At that moment the telephone bell rang, and the doctor pulled the instrument towards him with a little frown.
“I told those people in the office not to put anybody through,” he said and lifted the receiver.
“Who’s that?” he said sharply, and the soft pleasant voice of a girl replied:
“Is that Dr. Parsons?”
“Yes, it is I,” said the doctor.
“Oh, I just wanted to tell you that I read your moving appeal for funds in the _Morning Post_ to-day.”
The doctor’s face brightened. This little hospital was his life’s work, and the very hint of a promise that help was coming, however meagre that help might be, cheered him.
“I’m glad you were moved by it,” he said, half in humour and half in earnest; “and I trust that you will be moved to some purpose. Am I wrong in suspecting you to be a possible subscriber?”
There was a little laugh at the other end of the wire.
“You are appealing for £8,000 to carry on the hospital for another six months,” said the girl.
“That’s right,” nodded the doctor.
“Well, I’ve sent you £10,000,” was the surprising reply, and the doctor gasped.
“You’ve sent me £10,000!” he said hollowly. “You’re joking, I suppose.”
“Well, I haven’t exactly sent you £10,000,” said the voice--“that is to say, in money. I have sent you the money’s worth. I sent a parcel to you last night. Have you got it?”
The doctor looked round.
“Yes,” he said, “there is a parcel here, posted at Clapham. Is that from you?”
“That’s from me,” said the girl’s voice. “I am relieved to know that you have found it.”
“What’s in it?” demanded the man curiously.
“A very interesting armlet which was, and probably is still, the property of Lord Claythorpe.”
“What do you mean?” asked the doctor sharply.
“It is the armlet I stole from him,” said the voice; “and there is a reward of £10,000 for its return.
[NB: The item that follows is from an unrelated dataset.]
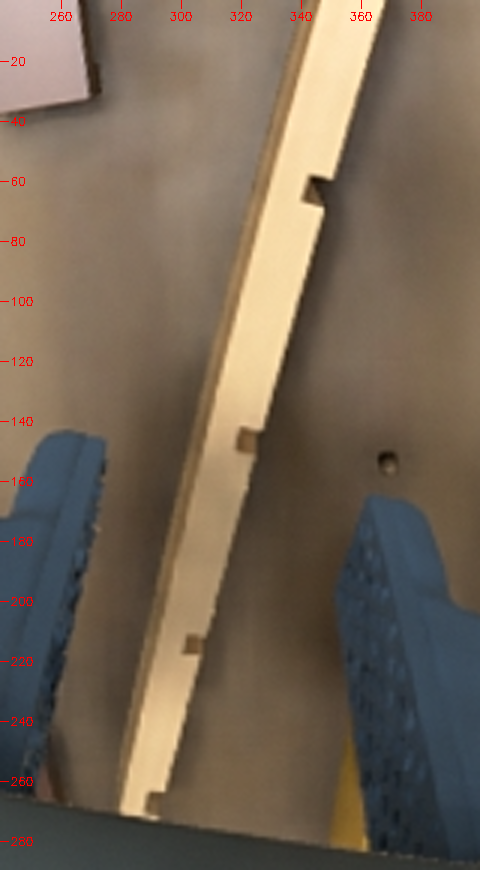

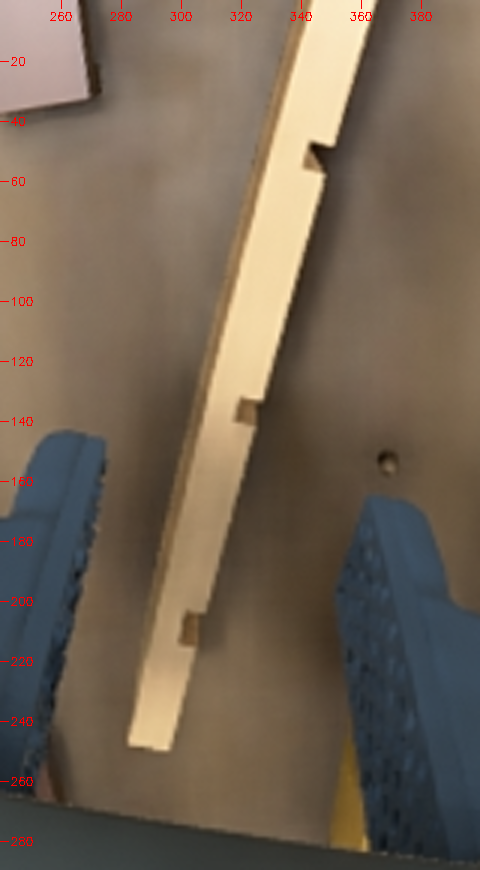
I want you to return it, and apply the money to your hospital.”
“To whom am I speaking?” asked Dr. Parsons huskily.
“To Four Square Jane!” was the reply and there was a “click!” as the receiver was hung up.
With trembling fingers the doctor tore the tape which bound the little parcel, pulled the brown-paper cover aside, disclosing a small wooden box with a sliding lid. This he pushed back, and there, in its bed of cotton wool, glittered and flashed the famous Venetian Armlet.
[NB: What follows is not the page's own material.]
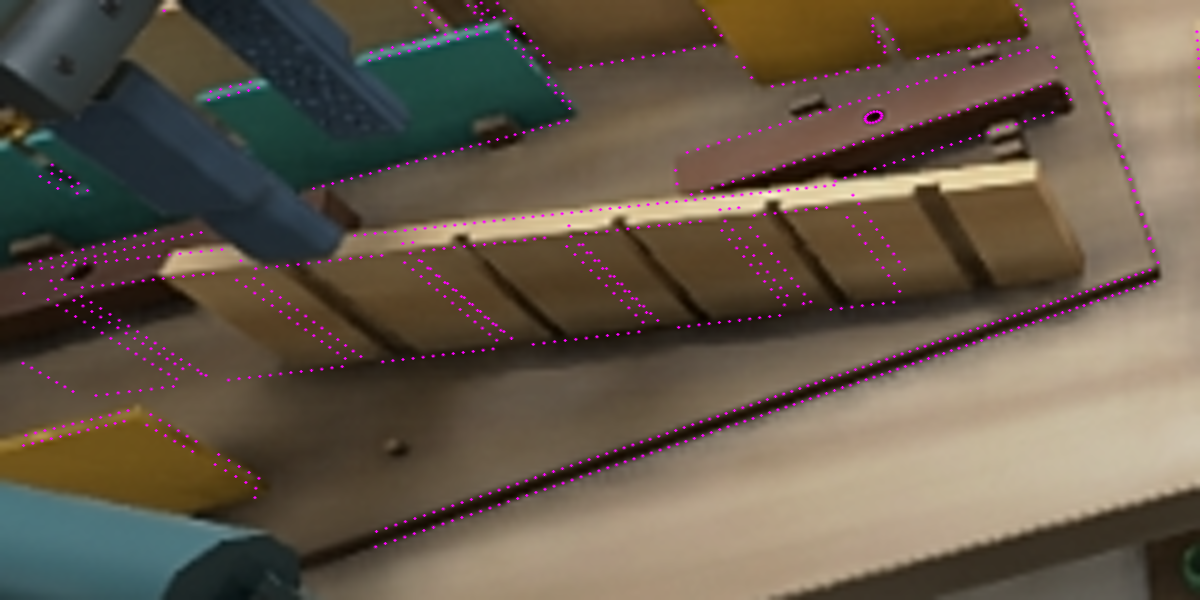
It was a nine days’ wonder. The daily Press, which for the past weeks had had to satisfy itself with extravagant weather reports and uninteresting divorce cases, fell upon this latest sensation with enthusiasm, and there was not a Sunday paper in the country that did not “feature” it in the largest of black type. For it was the greatest story that had been printed for years.
The securing of the reward was not to be so simple a matter as the Press and Dr. Parsons imagined. A telephone message had acquainted Lord Claythorpe with the recovery of his jewel, and the doctor himself carried it to Belgrave Square. Lord Claythorpe was a thin little man, bald of head, and yellow of face. He suffered from some sort of chronic jaundice, which not only tinged his skin, but gave a certain yellowy hue to his temper. He received the doctor in his beautiful library, one wall of which, as Dr. Parsons noticed, was covered with the doors of small safes which had been let into the wall itself. For Lord Claythorpe was a great connoisseur of precious stones, and argued that it was just as absurd to keep your gems all behind one door as it was to keep all your eggs in one basket.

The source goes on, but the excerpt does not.